= Wheels & Dollbaby =

Australian fashion label

Wheels & Dollbaby is a fashion label based in Australia, founded by Melanie Greensmith.

Wheels & Dollbaby first opened in 1987 in Hay Street, Perth before relocating to Crown Street in Darlinghurst, Sydney. In 2008, the brand opened a boutique in Perth.

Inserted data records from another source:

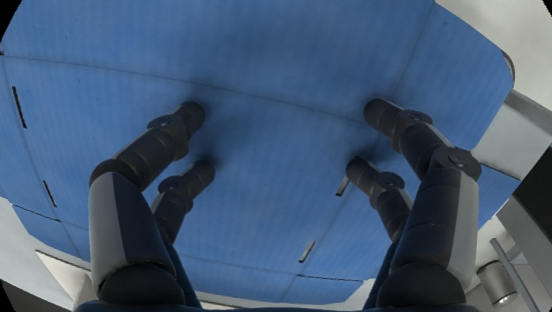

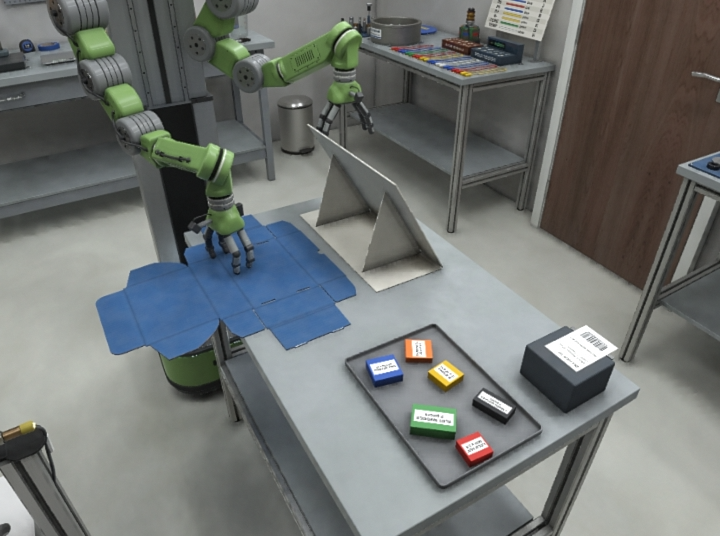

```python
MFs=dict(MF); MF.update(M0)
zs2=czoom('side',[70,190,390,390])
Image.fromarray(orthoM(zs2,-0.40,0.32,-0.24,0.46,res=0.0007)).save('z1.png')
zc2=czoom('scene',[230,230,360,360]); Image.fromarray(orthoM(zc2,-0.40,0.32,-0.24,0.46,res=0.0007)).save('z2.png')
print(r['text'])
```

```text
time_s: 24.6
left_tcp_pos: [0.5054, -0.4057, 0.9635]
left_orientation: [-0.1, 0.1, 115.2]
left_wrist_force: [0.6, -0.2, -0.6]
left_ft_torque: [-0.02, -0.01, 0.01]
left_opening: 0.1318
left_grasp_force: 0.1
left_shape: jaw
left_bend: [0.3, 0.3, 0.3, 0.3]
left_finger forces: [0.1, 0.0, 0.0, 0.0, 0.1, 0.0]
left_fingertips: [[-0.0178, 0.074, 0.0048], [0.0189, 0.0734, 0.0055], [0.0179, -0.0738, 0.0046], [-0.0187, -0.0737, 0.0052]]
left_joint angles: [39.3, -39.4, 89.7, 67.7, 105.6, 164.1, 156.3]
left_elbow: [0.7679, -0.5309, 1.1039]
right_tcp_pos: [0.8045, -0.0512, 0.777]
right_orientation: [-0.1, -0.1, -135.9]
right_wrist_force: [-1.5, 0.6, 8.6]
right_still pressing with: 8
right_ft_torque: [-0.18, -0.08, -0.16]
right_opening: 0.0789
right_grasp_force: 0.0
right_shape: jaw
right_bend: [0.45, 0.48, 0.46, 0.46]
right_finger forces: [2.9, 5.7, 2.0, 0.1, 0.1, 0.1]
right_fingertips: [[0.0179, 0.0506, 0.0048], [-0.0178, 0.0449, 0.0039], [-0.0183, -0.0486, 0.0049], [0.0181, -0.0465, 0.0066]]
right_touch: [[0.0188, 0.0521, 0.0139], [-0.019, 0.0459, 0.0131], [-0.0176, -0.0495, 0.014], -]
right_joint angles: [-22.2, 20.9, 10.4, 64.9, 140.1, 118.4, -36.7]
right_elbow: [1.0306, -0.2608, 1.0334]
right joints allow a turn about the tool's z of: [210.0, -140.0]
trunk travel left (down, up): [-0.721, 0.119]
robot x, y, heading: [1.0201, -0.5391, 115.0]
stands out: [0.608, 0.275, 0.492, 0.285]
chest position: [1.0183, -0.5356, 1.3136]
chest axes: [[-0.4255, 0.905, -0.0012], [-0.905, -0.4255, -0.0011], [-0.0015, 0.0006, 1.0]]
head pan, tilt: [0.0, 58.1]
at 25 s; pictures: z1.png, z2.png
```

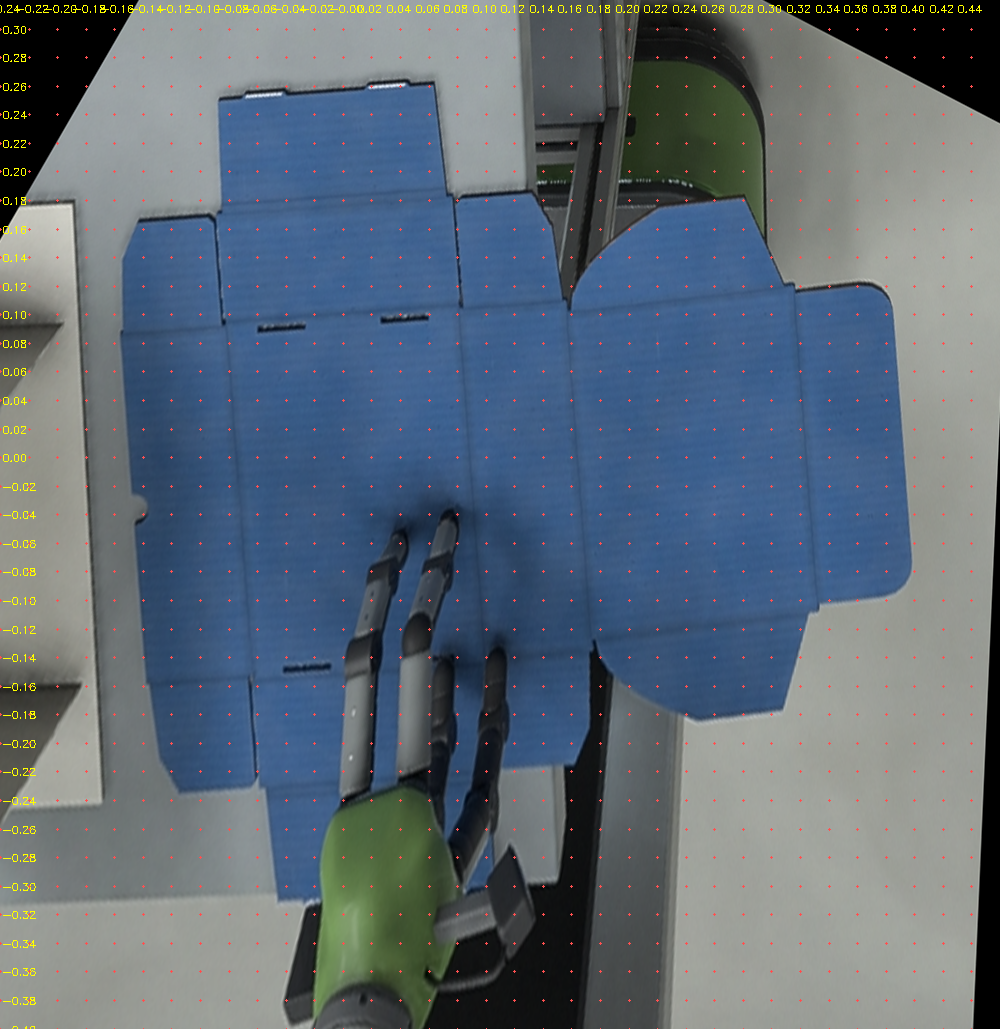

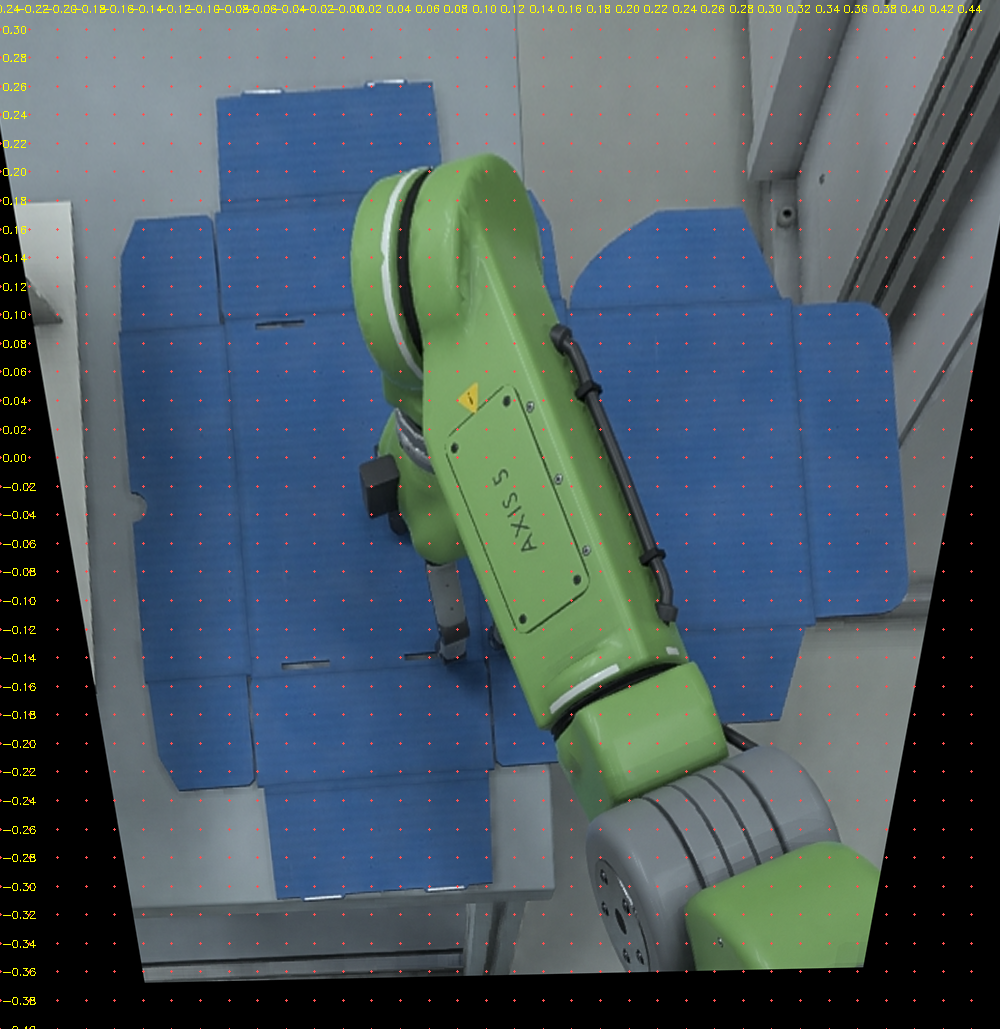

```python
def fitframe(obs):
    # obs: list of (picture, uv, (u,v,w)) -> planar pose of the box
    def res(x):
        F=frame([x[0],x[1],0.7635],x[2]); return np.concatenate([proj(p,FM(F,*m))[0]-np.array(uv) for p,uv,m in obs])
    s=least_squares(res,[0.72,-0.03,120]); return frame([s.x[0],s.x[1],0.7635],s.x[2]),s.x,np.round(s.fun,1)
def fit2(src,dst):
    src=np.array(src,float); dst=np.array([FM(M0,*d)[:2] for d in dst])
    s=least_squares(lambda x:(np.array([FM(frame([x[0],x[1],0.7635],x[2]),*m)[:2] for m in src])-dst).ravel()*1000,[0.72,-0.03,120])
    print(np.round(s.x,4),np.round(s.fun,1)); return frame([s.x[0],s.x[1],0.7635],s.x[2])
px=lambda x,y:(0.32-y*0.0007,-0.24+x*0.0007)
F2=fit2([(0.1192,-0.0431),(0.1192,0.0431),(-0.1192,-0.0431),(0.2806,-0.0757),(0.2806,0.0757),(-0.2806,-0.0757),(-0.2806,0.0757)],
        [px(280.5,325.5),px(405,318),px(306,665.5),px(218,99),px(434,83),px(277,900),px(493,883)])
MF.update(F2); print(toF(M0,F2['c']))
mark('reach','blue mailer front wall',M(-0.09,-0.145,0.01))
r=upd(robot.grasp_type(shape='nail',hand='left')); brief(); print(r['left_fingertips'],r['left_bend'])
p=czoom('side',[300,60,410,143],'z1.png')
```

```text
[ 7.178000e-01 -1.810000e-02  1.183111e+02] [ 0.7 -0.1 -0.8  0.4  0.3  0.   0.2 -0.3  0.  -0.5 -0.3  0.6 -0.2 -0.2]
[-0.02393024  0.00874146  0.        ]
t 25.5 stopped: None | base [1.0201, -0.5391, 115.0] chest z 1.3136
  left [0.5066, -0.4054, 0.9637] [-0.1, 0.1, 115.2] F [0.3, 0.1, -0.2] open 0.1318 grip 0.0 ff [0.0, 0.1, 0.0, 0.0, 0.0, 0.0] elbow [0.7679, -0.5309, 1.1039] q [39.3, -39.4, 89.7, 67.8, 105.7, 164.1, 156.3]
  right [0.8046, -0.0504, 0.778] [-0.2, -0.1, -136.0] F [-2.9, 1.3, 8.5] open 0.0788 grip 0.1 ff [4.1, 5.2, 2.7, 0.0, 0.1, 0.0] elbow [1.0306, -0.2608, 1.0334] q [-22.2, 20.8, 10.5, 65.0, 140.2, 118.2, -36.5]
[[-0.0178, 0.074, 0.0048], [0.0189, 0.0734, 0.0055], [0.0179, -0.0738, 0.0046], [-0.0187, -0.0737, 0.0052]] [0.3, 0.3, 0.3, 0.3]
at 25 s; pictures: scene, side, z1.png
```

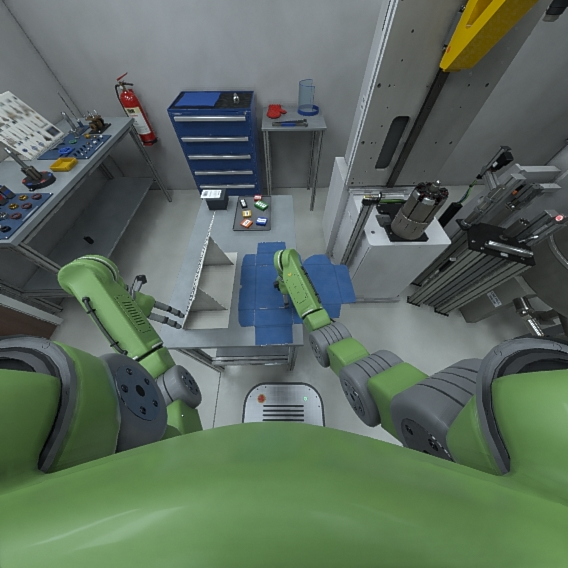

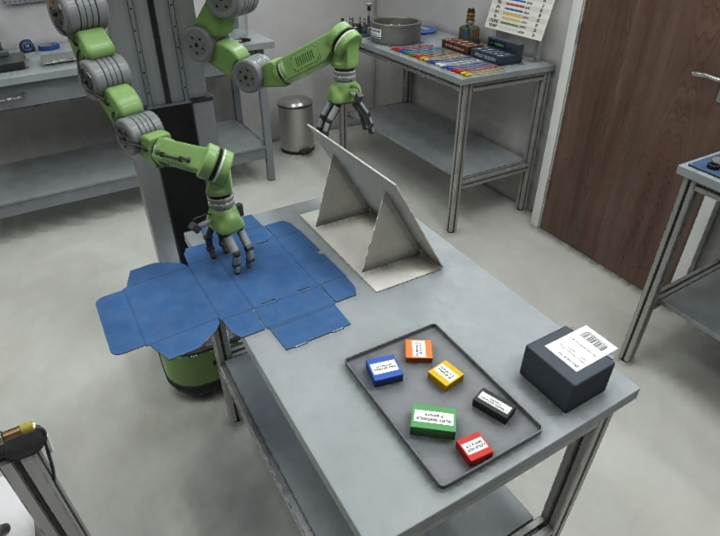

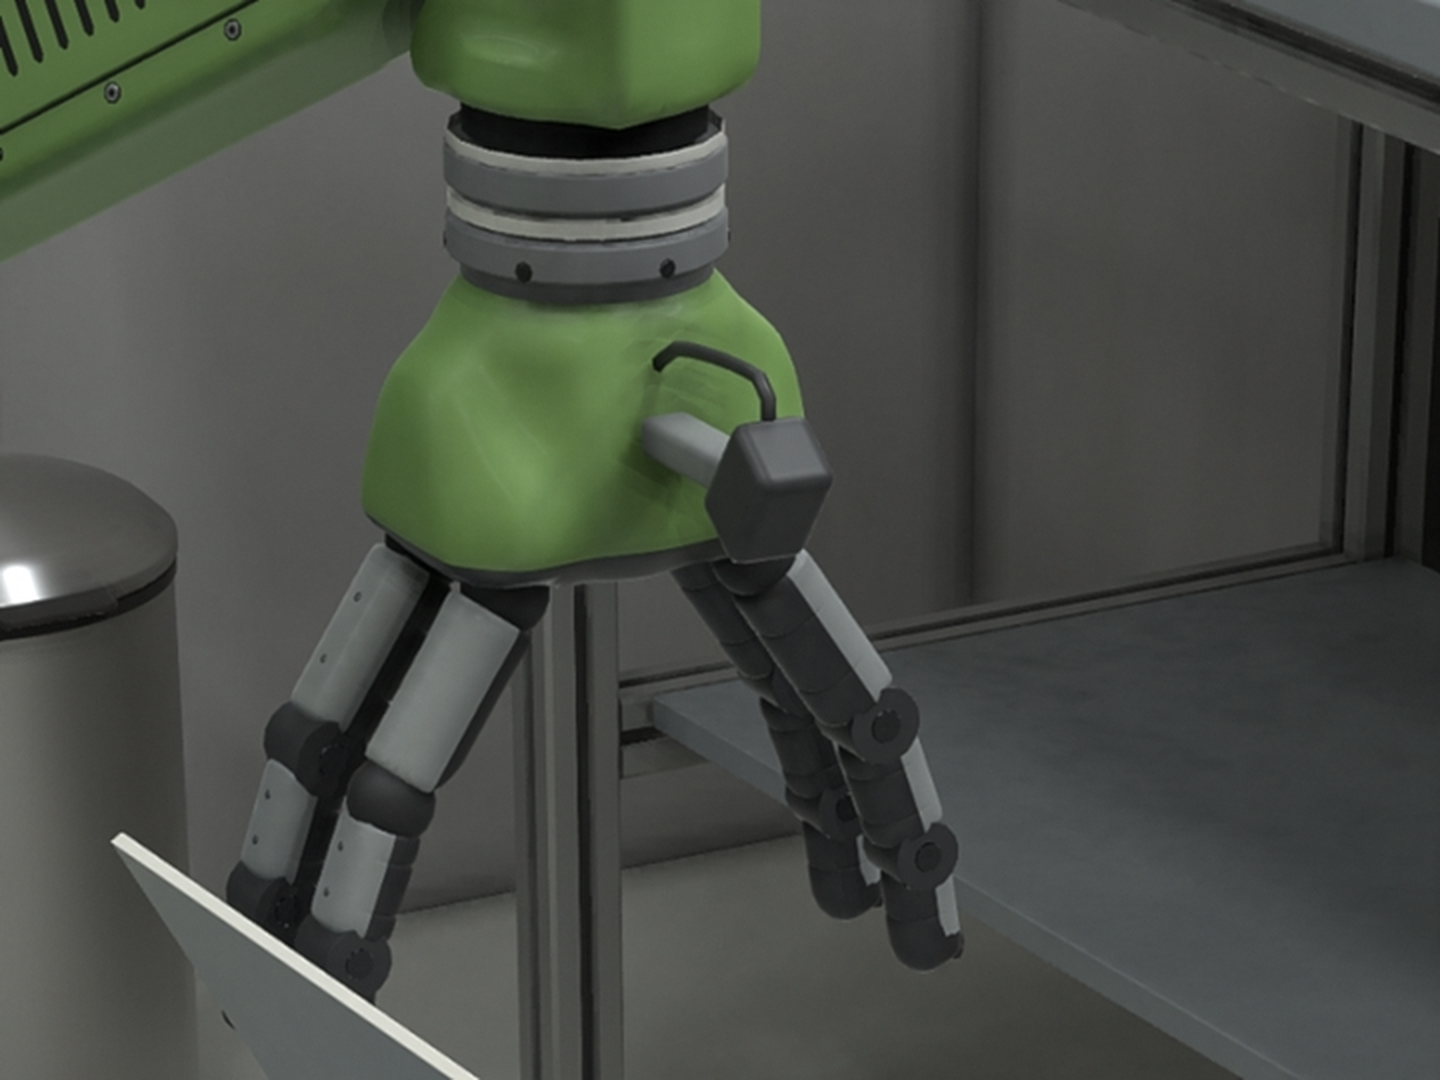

Melanie started her career with $5000AUD in a small store in the then hip Surry Hills area of Sydney, which soon became a brand selling globally to the likes of luxury stores such as Harvey Nichols, Harrods & Selfridges in London. Stores throughout the US and Australia also stocked her rock 'n' roll clothing. Her rock and rock luxury aesthetic has been worn by some of the biggest stars in the world such as, Michael Jackson, Kate Moss, Debbie Harry, Mick Jagger, Katy Perry, Amy Winehouse, Slash, Bob Dylan, Jerry Hall, Pamela Anderson, Chrissie Hynde and Britney Spears. Wheels and Dollbaby have been featured in many films, music videos and commercials. Wheels and Dollbaby since 2005 also has an enormously successful cardigan collaboration with Dita Von Teese that is a coveted and wildly collected item.

In October 2017, Greensmith announced she was closing the business after thirty years, saying it was time to move on, but that she did not want to sell the company or the brand. Melanie Greensmith since then relaunched the brand and the business in 2020.